First offshore wireless installation in Europe
26 August 2008
The Grane platform, operated by StatoilHydro, is located in the Norwegian Sea off the coast of Bergen in Norway. It has successfully installed Emerson Process Management’s wireless self-organising mesh field network to monitor wellhead annual pressure and heat exchanger pressures.
Emerson says that its self-organising wireless mesh technology is ideally suited to the application of wireless technology, enabling remote monitoring and control of the process in difficult to reach areas. The company believes that the network on the Grane platform is the first offshore wireless installation in Europe.
"We had some concerns that this new technology would work reliably in the harsh environment of our offshore platform," said Geir Leon Vadheim, instrument lead, Grane operations, StatoilHydro. "We also needed to address the issue of how we would integrate the data gathered by the wireless gateway into a third party system. As it turns out, the integration was easy and the performance of the Smart Wireless transmitters has exceeded our expectations."
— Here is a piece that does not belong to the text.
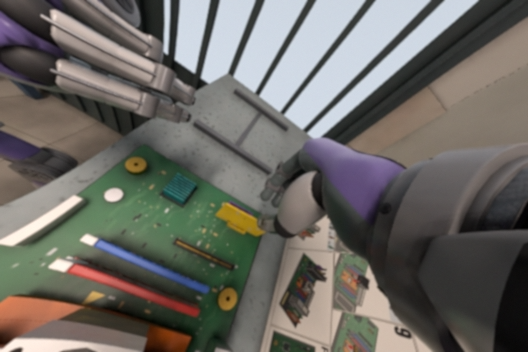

The wellhead area is crowded with metal pipe work, metal walkways above and below, together with other metal obstructions. Despite the challenging environment, as each transmitter was powered up, the devices found the gateway, and the mesh was established. As new devices were added, they quickly and easily joined the mesh. Signal strength and consistency during the operational period has been described as excellent.
The wireless network enables continuous monitoring of pressures and eliminates the need for daily visits to the wellhead to manually record gauge readings. Continuous monitoring enables unusual readings to be identified earlier and action taken to investigate and rectify faults before they develop into serious problems.
The Smart Wireless network on the platform includes 22 wireless Rosemount pressure transmitters which replace traditional gauges. Ten pressure transmitters are mounted on a wellhead and used to measure annular pressure. A further twelve pressure transmitters monitor inlet pressure and pressure drop over the heat exchanger.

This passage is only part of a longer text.